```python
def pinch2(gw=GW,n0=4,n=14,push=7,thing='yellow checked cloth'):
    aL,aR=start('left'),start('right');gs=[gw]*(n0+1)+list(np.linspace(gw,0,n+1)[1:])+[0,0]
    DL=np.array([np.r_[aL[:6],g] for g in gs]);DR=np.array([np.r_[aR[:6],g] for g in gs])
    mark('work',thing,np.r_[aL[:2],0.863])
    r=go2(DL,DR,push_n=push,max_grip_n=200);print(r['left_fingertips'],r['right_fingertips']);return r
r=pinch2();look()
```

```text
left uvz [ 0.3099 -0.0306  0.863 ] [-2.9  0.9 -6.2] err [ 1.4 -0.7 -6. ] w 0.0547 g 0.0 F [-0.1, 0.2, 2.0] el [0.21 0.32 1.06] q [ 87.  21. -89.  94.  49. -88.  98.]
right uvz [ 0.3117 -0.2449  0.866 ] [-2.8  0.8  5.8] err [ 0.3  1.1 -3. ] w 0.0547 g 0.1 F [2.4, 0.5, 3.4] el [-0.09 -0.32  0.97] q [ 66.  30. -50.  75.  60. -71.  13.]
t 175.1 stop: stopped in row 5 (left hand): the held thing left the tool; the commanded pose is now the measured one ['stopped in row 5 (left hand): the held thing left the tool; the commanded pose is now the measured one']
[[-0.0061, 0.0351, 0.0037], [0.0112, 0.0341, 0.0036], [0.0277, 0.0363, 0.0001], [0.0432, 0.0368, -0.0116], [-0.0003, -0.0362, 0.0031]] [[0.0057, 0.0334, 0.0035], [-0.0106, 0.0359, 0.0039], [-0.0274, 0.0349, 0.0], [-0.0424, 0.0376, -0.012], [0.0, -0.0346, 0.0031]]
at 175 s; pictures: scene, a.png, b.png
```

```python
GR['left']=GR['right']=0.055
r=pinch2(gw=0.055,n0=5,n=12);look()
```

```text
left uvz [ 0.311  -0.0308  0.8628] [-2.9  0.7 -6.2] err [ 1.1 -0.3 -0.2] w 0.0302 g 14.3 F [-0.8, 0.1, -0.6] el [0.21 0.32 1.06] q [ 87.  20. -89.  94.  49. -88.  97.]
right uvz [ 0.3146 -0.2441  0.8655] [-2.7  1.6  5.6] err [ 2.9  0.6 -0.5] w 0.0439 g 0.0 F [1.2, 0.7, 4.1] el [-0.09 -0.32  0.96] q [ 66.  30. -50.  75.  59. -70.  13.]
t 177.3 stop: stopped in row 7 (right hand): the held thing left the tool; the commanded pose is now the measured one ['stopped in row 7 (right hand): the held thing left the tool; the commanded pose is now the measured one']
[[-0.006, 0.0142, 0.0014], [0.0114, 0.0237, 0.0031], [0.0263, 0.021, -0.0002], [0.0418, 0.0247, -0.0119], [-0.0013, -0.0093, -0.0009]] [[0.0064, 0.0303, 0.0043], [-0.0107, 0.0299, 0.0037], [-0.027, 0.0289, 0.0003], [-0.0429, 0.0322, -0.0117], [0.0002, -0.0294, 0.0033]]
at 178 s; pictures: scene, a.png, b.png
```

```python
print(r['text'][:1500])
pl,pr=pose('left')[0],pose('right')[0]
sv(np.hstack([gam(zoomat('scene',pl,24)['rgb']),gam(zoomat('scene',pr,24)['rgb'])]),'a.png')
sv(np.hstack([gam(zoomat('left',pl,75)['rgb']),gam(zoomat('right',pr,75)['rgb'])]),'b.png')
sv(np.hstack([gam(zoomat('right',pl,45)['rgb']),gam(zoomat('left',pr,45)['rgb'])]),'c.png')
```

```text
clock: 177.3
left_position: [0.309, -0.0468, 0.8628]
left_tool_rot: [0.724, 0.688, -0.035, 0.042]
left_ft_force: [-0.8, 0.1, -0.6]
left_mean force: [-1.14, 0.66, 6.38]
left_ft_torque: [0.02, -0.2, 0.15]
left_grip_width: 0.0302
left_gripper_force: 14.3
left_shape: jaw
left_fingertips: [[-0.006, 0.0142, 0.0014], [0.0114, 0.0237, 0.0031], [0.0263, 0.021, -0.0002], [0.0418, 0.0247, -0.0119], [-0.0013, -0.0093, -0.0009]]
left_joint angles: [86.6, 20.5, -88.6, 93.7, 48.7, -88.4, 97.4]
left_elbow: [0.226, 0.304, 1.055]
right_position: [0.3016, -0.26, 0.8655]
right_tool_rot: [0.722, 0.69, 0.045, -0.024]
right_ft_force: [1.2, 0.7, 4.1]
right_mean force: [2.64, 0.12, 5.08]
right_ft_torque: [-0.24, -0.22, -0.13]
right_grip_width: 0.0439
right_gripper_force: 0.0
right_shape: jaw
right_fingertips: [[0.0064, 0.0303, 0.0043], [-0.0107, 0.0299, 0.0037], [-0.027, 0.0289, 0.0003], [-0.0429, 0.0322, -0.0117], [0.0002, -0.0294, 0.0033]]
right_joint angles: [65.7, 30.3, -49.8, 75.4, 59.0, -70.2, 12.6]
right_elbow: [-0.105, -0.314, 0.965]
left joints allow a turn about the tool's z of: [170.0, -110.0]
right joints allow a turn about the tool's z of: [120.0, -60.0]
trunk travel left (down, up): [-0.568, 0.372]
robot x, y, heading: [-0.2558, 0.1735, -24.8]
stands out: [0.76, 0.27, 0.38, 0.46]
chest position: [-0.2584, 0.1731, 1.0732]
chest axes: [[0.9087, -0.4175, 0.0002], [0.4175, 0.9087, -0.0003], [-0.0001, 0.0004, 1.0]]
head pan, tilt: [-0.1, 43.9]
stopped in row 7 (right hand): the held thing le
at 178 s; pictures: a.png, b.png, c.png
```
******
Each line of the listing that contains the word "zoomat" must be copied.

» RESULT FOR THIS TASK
sv(np.hstack([gam(zoomat('scene',pl,24)['rgb']),gam(zoomat('scene',pr,24)['rgb'])]),'a.png')
sv(np.hstack([gam(zoomat('left',pl,75)['rgb']),gam(zoomat('right',pr,75)['rgb'])]),'b.png')
sv(np.hstack([gam(zoomat('right',pl,45)['rgb']),gam(zoomat('left',pr,45)['rgb'])]),'c.png')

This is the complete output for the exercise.